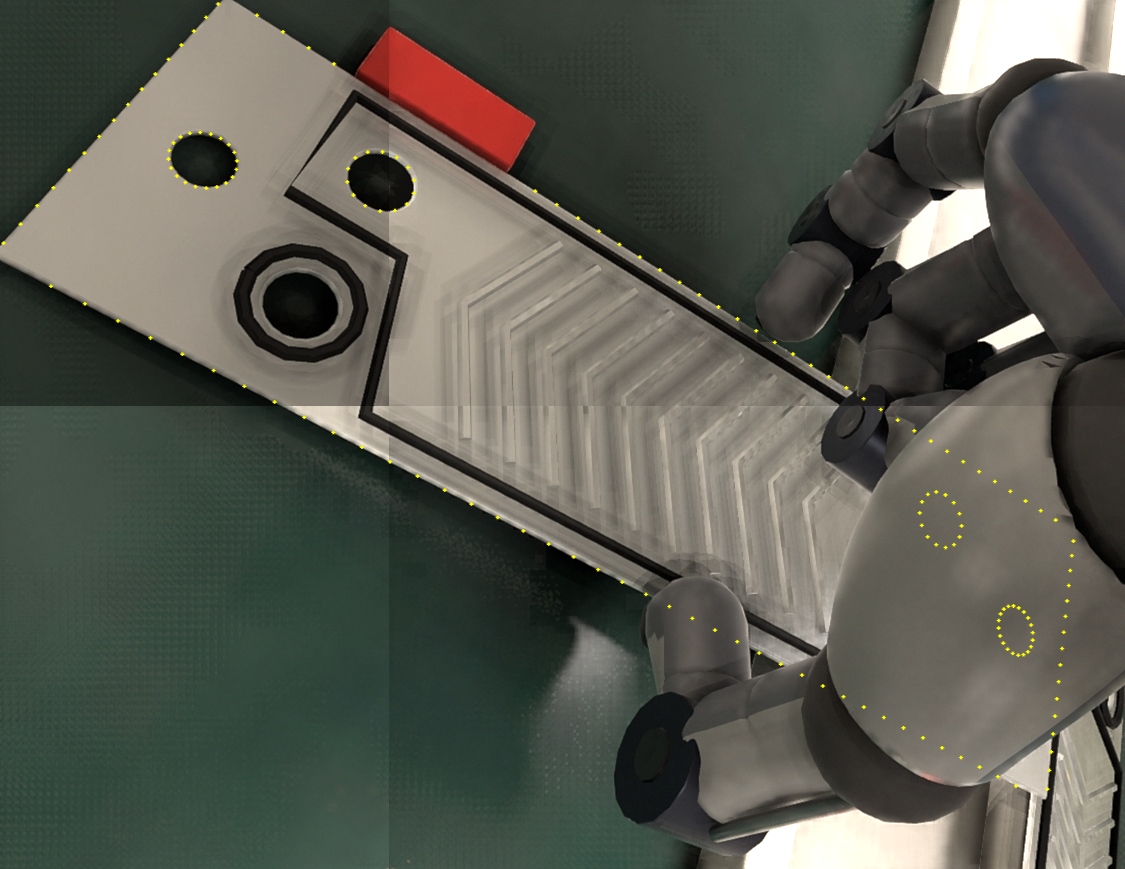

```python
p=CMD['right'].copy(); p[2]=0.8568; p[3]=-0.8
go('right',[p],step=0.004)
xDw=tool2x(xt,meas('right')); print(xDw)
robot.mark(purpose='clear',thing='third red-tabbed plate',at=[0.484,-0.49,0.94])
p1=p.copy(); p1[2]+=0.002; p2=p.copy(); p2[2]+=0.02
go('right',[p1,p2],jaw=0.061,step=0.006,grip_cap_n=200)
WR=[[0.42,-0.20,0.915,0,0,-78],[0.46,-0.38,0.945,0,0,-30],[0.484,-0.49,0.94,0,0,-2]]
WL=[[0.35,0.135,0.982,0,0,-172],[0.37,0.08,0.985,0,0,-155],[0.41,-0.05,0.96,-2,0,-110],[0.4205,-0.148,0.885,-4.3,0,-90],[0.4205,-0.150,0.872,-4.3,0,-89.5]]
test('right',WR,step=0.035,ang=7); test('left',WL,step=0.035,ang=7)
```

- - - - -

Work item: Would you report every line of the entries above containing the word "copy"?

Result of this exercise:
p=CMD['right'].copy(); p[2]=0.8568; p[3]=-0.8
p1=p.copy(); p1[2]+=0.002; p2=p.copy(); p2[2]+=0.02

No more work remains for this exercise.